Equipe STAN

OR2 : Simulation basée sur la physique, augmentée par les données, et intégrée au réel

Activités

Cette opération de recherche aborde la problématique générale du couplage entre les outils de simulation numérique et l’information expérimentale disponible (dialogue essais-calculs). Elle englobe naturellement les activités initiées de longue date sur l’identification/recalage de paramètres des modèles à partir de mesures, par résolution de problèmes inverses, et sur la validation de modèle qui reste un challenge industriel majeur pour la prise de décision. Dans ce cadre, elle traite de thématiques fécondes telles que le choix d’une régularisation pertinente, avec par exemple le filtrage de l’information expérimentale à retenir parmi un flot de données (qui peut être large, hétérogène, multi-échelle…), ou encore la question de la gestion, propagation et quantification des incertitudes, issues des mesures et des données d’entrée des modèles. Elle s’inscrit donc parfaitement dans la vision Predictive Science qui analyse tous les facteurs susceptibles d’affecter la fiabilité des simulations numériques, en intégrant la modélisation et la connaissance partielle du réel.

Une thématique phare est également l’hybridation entre modèles et données (concept de jumeau hybride), visant à enrichir une modélisation incomplète par l’information contenue dans les données. Elle va au-delà du recalage de modèles, l’idée étant ici de pallier la méconnaissance de ces modèles (physique non représentée, phénomènes imprévus, variabilités…) afin d’être toujours plus fidèle au réel. L’apport des techniques d’apprentissage et de l’intelligence artificielle, contraintes par des considérations physiques, est particulièrement étudié ici.

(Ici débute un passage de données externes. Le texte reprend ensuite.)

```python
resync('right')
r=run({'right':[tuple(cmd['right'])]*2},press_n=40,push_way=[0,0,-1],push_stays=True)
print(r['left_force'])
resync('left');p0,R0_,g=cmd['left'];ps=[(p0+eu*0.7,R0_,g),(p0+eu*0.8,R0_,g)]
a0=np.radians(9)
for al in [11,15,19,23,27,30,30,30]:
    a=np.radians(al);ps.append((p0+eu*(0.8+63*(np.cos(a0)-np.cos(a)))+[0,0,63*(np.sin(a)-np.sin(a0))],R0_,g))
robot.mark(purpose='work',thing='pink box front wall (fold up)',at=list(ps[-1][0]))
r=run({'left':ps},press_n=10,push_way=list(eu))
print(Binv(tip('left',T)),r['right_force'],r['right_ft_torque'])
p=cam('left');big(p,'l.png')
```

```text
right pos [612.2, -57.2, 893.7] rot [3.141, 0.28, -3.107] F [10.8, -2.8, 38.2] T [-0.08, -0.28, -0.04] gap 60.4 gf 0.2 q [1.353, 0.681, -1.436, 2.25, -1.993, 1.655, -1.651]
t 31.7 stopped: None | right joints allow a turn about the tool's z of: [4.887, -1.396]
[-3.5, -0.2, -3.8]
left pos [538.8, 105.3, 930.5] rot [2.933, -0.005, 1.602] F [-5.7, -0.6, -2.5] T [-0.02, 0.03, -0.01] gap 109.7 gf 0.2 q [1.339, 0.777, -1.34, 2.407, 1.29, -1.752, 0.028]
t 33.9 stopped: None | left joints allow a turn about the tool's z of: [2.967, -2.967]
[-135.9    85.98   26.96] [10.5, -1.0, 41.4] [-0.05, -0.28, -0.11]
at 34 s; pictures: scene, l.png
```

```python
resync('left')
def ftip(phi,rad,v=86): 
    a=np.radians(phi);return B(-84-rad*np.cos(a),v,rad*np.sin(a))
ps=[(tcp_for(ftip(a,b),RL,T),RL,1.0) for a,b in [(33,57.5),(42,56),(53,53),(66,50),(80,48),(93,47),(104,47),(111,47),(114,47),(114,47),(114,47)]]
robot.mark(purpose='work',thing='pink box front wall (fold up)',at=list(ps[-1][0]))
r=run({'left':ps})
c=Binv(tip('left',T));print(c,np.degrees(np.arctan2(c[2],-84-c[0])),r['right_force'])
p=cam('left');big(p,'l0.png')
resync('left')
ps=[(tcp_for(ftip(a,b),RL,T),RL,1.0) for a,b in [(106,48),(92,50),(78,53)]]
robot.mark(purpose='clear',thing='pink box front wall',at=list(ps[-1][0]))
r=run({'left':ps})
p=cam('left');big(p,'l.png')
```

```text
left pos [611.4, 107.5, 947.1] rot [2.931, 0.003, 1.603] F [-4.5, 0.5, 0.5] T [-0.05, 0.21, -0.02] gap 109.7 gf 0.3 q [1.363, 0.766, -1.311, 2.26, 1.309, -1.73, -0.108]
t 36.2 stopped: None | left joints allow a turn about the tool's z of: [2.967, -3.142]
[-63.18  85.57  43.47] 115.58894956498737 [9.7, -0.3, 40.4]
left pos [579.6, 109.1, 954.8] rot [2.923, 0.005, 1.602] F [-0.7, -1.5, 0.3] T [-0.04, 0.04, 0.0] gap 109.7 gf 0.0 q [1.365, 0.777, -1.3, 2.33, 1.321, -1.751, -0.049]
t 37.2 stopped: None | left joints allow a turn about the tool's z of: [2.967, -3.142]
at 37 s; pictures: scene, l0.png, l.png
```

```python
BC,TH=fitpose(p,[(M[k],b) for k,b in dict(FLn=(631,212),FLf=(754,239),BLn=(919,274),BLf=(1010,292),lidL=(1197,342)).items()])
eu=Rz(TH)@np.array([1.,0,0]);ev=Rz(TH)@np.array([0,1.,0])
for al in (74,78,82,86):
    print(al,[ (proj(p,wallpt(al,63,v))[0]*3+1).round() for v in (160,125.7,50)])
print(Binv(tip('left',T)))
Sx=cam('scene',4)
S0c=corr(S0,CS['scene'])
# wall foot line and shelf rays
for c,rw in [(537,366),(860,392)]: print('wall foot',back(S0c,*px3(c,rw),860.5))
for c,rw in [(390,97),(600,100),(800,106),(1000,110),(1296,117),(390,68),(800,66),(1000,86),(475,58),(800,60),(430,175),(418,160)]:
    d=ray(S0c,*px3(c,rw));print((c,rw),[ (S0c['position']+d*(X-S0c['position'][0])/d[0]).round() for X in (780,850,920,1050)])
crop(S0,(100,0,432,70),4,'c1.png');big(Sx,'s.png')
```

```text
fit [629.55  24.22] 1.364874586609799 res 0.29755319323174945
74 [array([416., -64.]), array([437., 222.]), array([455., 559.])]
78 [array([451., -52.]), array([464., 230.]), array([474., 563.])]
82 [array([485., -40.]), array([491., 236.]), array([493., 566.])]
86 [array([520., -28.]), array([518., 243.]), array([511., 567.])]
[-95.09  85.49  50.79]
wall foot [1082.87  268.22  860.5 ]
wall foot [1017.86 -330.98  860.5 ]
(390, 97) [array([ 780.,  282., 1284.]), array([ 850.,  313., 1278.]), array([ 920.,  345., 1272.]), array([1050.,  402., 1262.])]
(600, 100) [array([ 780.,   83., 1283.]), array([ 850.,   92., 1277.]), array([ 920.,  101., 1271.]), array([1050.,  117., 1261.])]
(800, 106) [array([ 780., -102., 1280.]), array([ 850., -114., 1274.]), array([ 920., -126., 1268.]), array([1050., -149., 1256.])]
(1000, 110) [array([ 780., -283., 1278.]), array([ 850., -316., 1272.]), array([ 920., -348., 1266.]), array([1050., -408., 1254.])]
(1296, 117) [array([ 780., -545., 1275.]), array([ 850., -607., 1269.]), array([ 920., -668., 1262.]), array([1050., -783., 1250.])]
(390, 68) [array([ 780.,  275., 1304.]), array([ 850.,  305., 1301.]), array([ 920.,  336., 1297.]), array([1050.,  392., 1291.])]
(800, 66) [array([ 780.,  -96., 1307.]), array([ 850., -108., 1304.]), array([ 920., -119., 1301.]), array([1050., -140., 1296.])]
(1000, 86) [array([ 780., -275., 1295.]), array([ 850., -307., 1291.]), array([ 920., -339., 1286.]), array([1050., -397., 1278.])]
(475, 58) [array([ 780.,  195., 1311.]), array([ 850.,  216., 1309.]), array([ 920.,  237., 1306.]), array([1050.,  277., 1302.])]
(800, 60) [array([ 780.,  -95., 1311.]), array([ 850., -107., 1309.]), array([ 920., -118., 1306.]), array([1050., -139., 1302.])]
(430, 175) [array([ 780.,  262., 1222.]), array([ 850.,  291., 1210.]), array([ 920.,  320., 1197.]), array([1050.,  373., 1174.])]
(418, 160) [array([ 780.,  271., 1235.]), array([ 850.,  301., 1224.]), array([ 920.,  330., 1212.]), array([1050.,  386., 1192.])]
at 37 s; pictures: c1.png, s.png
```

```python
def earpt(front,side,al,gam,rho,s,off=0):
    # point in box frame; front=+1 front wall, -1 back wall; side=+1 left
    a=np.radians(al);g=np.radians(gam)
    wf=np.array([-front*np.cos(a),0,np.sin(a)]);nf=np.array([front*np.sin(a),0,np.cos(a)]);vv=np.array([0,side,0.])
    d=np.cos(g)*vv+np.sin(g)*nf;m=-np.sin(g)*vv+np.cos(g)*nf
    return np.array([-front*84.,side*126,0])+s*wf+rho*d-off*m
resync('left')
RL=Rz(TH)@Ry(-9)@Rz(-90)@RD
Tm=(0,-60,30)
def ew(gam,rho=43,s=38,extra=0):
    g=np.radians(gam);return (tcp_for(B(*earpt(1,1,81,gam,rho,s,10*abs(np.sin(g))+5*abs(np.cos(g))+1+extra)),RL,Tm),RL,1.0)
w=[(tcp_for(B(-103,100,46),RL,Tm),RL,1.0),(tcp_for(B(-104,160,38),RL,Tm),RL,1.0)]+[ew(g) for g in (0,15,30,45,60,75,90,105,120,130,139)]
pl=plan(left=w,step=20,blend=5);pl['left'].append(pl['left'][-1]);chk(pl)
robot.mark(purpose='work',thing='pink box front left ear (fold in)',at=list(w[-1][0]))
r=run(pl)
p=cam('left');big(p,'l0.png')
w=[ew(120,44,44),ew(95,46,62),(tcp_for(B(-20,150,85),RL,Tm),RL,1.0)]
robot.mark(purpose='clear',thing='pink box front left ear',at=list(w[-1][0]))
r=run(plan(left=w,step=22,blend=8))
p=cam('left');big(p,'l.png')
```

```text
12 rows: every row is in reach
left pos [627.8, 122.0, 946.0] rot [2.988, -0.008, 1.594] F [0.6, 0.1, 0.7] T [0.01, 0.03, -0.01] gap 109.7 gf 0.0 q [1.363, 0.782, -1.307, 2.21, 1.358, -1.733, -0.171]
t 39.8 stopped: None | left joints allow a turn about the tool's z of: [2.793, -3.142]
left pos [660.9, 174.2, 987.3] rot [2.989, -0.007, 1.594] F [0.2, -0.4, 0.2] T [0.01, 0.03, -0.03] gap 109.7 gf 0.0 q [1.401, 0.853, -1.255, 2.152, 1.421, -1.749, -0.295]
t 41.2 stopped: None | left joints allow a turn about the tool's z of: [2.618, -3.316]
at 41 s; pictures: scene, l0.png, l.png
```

L’objectif est de générer tout ou partie d’un modèle, ou de corriger le biais d’une modélisation physique donnée, à partir d’une analyse appropriée d’un ensemble d’observations expérimentales.

Enfin, les activités s’orientent vers l’assimilation séquentielle de données expérimentales et le contrôle dynamique de systèmes physiques, en lien avec le concept DDDAS (Dynamic Data Driven Applications Systems) récent qui propose une synergie complète entre un système physique et son jumeau numérique (asservissement numérique) pour atteindre un objectif donné. Dans ce cadre, diverses approches et outils (réduction de modèle, modélisation adaptative multi-fidélité, filtrage de Kalman, …) sont exploités en complément de techniques traditionnelles afin d’obtenir une complexité de simulation compatible avec la contrainte de temps réel, tout en assurant la performance (calcul juste au juste coût). La thématique du contrôle optimal est également abordée, afin de conduire une boucle complète de rétroaction avec le système physique.